The Huaihe, one of China's largest rivers, runs through Henan, Anhui and Jiangsu provinces. It used to supply one-sixth of the country's water, but a decade of industrial pollution has transformed it into a toxic wasteland. The situation has grown worse this year, according to local water quality monitoring departments.

 

The Huaihe Water, Environment and Resources Protection Administration reported in June that little progress had been made in limiting pollution even though more than 60 billion yuan (US$7.2 billion) has been invested to correct the problem.

 

The administration's investigation showed that 31.5 percent of industrial operations along the river -- which include paper mills, chemical plants, food and beverage companies and textiles producers -- discharge pollutants far exceeding legal limits.

 

"The water is so polluted it's not even suitable for industrial or agricultural use, let alone supporting fish populations," said Wang Hui, a researcher of the Water Environmental Protection Center in Fuyang, a city on the Shaying River in Anhui.

 

China rates water quality from grade one to five, with five considered too toxic even to touch.

 

The water in the lower reaches of the Huaihe is rated five, making it unfit even for irrigation.

 

But fish are not the only victims of the pollution.
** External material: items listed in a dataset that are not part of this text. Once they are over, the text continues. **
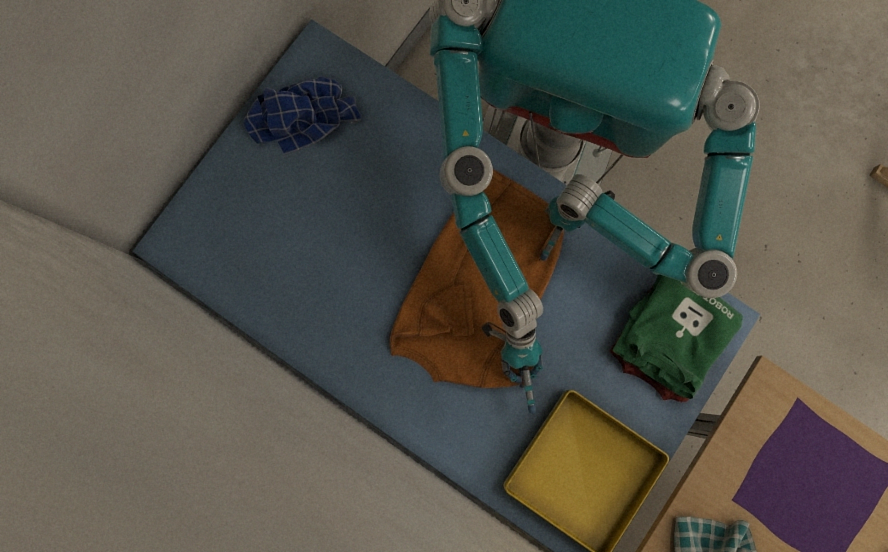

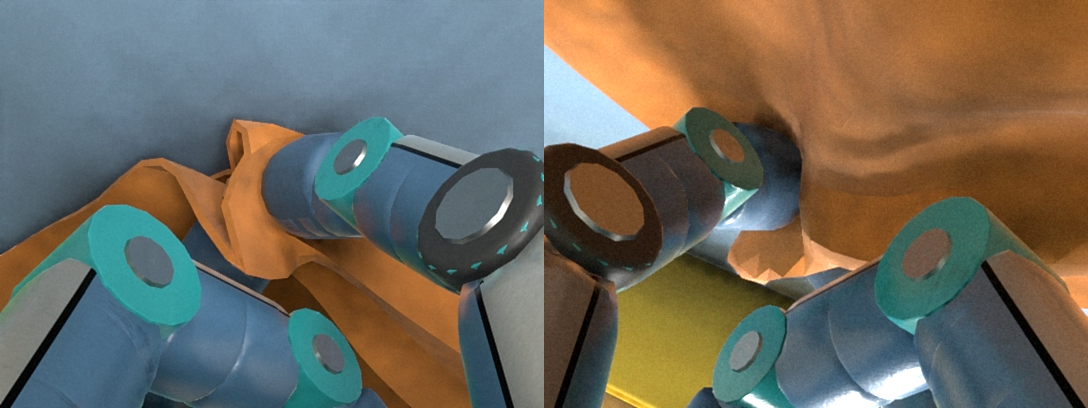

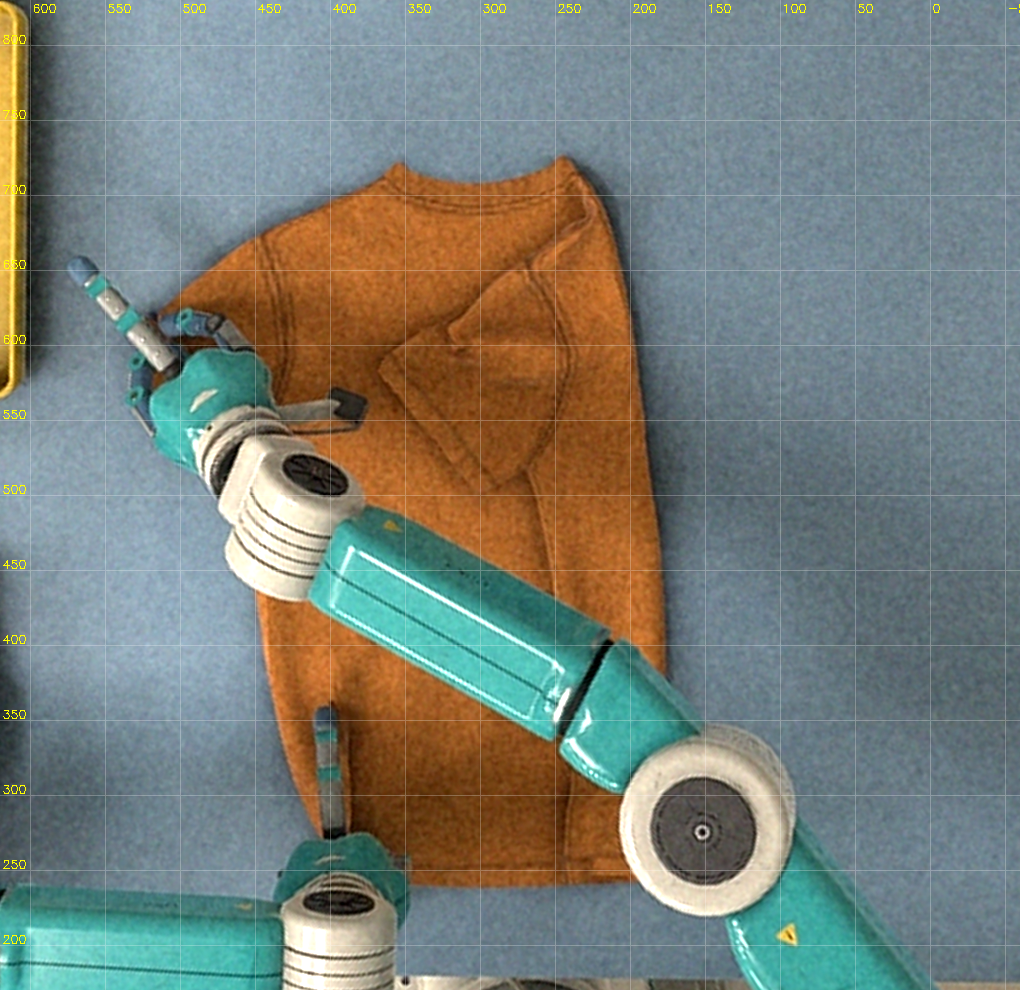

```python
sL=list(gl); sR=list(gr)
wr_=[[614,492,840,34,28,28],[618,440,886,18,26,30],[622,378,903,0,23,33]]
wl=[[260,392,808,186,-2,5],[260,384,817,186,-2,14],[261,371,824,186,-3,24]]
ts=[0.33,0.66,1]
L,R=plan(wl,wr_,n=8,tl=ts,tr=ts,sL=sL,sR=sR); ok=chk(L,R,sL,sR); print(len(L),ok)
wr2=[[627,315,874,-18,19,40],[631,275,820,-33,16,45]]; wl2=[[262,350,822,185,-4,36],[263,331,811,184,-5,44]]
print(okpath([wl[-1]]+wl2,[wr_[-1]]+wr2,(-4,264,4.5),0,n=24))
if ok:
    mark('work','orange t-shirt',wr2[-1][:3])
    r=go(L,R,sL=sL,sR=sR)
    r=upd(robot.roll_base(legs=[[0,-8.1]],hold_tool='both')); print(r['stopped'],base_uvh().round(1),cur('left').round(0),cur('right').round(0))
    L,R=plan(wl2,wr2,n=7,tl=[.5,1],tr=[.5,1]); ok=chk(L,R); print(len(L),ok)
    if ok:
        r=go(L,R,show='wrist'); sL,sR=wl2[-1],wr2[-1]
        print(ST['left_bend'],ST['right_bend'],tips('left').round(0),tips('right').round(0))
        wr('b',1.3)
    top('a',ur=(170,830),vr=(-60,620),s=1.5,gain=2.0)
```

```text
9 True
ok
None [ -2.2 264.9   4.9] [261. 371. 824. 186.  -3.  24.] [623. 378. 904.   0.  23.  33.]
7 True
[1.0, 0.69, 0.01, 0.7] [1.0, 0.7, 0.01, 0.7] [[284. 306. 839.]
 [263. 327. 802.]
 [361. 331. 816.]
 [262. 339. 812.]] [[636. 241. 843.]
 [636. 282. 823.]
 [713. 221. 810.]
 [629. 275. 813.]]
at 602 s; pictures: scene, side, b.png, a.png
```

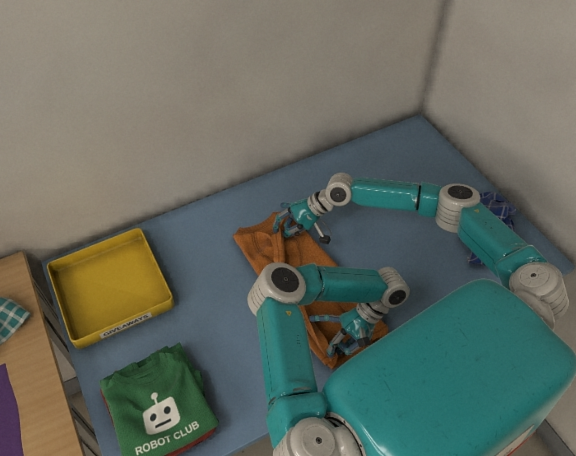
An investigation by the Ecological Science Research Center on the Huaihe River Valley found nearly 50,000 people have cancer in at least 20 villages along the Shaying River.

 

At Huangmengying, a village in Shenqiu County, 114 villagers have died of cancer in the past 14 years, eight in the last two months.

 

More deaths will follow because cancer diagnoses are skyrocketing.

 

Kong Heqin, a 30-year-old mother of two, has undergone three operations for rectal cancer.

 

"At first I had diarrhea, then I began to vomit whenever I drank the water," Kong said. "If not for my two children, I would give up on life."

 

The sick, poverty-stricken mother said she enjoyed good health in her childhood and had never gone to the doctor. Then she moved to Huangmengying.

 

But it is not the only place on the Huaihe labeled a "cancer village."

 

Villagers directly attribute the situation to water pollution, blaming their poverty and chronic medical problems, which include birth defects, dementia and cancer, on the foul-smelling river.

 

In another village, 26-year-old Meng Qingkun was diagnosed in 2002 with spondylitis, a debilitating inflammation of the vertebrae thought to be caused by overexposure to dangerous heavy metals such as mercury.

 

Meng was advised to move from his village, but refused.

 

"I don't have enough strength to work anymore and all the money I saved has been spent on purified water. Where else could I go?" said Meng." Now I just muddle along with no thought about tomorrow."